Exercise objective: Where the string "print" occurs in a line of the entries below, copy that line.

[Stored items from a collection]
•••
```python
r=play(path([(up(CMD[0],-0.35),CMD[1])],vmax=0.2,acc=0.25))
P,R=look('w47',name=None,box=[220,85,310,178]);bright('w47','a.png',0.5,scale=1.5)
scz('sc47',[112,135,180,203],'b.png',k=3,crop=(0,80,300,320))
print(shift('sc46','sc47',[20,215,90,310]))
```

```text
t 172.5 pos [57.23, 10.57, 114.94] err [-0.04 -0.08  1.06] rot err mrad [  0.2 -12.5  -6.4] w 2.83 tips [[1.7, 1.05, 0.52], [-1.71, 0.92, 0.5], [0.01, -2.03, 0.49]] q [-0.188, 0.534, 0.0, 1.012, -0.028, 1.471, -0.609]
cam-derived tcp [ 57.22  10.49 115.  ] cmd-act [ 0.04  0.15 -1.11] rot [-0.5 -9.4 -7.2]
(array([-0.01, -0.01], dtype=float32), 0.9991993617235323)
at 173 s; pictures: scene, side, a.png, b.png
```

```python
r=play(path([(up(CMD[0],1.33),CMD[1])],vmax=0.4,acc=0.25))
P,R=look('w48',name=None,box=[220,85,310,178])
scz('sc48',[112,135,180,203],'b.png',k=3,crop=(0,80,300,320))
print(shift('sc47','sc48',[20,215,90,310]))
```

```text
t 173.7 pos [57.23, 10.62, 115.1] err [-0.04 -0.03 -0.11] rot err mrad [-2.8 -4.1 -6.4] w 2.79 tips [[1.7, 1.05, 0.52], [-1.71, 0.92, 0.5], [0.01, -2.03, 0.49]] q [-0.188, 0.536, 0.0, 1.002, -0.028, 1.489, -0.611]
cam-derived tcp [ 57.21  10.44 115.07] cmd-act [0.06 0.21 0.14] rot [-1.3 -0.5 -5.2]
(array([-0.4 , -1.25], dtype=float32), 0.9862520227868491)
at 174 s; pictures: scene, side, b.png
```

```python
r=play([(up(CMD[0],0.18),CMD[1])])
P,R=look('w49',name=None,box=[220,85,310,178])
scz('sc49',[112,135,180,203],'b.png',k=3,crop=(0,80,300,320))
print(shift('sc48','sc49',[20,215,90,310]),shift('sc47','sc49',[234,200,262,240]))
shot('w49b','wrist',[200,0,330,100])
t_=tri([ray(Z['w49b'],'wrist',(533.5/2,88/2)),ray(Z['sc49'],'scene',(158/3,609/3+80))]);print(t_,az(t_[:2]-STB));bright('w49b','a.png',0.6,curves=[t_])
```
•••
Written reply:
print(shift('sc46','sc47',[20,215,90,310]))
print(shift('sc47','sc48',[20,215,90,310]))
print(shift('sc48','sc49',[20,215,90,310]),shift('sc47','sc49',[234,200,262,240]))
t_=tri([ray(Z['w49b'],'wrist',(533.5/2,88/2)),ray(Z['sc49'],'scene',(158/3,609/3+80))]);print(t_,az(t_[:2]-STB));bright('w49b','a.png',0.6,curves=[t_])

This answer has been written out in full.